| Danielle Palmer-Friedman
Today, approximately half of the male population of the United States is circumcised at birth, meaning approximately half of American parents are making the choice to remove part of their son’s body before he is able to provide any sort of input.
If I gave birth to a baby boy and decided I wanted him tattooed — we’re talking full back piece, something epic — I’d probably have to deal with a lot of dirty looks. People would try and stop me. They’d tell me I was an unfit parent and that I was making a mistake.
But if I decided to have the same baby boy circumcised, instead of tattooed, not many people would give it a second thought. I would be following a popular social norm, and not even a doctor would question me.
This decision, as permanent as a tattoo, needs to be reconsidered. What seems like an obvious option may be way off base.
Many UW students are members of an intact activist group, The Whole Network. You might have seen their handiwork around campus — little chalk messages on the walkways that share messages about the dangers of circumcision.
“117 babies died last year from circumcisions,” said Amanda Morse, a member of The Whole Network and the source of these chalked up warnings. “Only 11 died in car seats.”
These sorts of facts, however daunting, seem ridiculous. And they don’t seem to provide enough of an argument against circumcision because, in the minds of many Americans, circumcision is still considered to be a harmless procedure. And foreskin is considered to be completely unnecessary.
And there are indeed health benefits to being circumcised. In fact, the American Academy of Pediatrics declared in 2013 that some of the benefits include prevention of urinary tract infections, HIV, penile cancer, and some sexually transmitted diseases.
However, the penile foreskin contains 20,000 nerve endings, with more nerve endings in the foreskin than any other part of the penis. The foreskin serves other functions as well, such as providing natural lubrication during sexual intercourse.
It’s likely that most boys who are circumcised don’t know what they are missing. They probably don’t feel cheated by their parents or miss their foreskins.
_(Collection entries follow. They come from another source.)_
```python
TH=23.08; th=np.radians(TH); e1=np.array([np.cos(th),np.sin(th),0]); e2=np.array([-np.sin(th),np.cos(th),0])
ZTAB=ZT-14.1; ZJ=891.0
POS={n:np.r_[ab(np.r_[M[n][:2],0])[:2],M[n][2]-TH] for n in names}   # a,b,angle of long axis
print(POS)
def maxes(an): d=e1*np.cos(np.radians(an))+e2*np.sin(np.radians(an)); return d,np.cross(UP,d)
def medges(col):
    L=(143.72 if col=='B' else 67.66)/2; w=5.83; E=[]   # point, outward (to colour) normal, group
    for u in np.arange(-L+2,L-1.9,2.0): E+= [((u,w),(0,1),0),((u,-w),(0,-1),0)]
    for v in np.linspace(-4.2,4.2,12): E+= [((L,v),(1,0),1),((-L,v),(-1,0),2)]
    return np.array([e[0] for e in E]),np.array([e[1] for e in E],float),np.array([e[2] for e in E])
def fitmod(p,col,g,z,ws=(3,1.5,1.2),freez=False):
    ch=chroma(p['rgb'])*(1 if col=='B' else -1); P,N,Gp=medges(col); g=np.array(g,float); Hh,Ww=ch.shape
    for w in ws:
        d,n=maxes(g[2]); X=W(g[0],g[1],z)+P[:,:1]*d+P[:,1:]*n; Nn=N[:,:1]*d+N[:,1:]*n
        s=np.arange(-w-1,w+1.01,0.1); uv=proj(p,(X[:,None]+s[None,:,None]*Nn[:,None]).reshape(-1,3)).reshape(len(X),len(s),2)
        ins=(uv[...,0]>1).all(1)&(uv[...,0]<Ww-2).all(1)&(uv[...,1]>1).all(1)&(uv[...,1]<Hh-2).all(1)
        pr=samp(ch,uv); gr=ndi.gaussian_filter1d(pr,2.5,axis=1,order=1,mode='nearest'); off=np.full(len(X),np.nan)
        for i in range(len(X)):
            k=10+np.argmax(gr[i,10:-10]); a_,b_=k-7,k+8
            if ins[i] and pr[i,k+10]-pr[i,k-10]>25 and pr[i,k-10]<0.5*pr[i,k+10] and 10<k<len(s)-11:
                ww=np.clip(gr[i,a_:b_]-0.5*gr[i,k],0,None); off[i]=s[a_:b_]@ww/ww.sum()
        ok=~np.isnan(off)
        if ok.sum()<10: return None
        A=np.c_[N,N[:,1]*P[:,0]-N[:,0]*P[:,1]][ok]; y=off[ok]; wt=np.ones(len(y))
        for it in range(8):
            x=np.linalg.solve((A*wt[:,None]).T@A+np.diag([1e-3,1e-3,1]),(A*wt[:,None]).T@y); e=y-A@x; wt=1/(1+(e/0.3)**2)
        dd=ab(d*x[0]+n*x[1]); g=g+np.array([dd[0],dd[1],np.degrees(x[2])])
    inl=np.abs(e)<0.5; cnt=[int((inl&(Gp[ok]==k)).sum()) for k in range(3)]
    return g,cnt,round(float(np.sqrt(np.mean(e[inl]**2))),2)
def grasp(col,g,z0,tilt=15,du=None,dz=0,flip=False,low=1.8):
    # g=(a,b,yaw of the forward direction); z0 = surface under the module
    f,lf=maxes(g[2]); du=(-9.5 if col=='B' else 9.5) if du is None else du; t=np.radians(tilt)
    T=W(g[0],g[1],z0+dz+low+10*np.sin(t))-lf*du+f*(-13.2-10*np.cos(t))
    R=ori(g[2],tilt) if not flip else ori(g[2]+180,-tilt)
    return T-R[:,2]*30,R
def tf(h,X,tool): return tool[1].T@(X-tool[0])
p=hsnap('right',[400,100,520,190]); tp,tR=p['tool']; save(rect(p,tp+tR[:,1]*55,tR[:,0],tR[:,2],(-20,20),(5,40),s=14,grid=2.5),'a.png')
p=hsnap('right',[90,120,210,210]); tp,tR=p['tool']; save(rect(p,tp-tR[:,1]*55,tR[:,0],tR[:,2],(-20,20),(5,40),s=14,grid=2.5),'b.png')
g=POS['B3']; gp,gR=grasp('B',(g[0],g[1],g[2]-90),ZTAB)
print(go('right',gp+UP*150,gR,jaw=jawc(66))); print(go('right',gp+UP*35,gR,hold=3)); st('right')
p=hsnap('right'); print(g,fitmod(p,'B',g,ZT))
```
But their views are somewhat of an automated response generated by American culture.
Not many uncircumcised penises are likely to be seen on the pornography circuit. For one reason or another, the porn industry has decided to perpetuate the image of hoodless penises. This image — and the coinciding idea that it is “normal” to be circumcised — is communicated to countless impressionable viewers.
And this is exactly the image activists are forced to fight against.
Morse and the rest of The Whole Network view male circumcision as a human rights issue, plain and simple, rather than a health issue.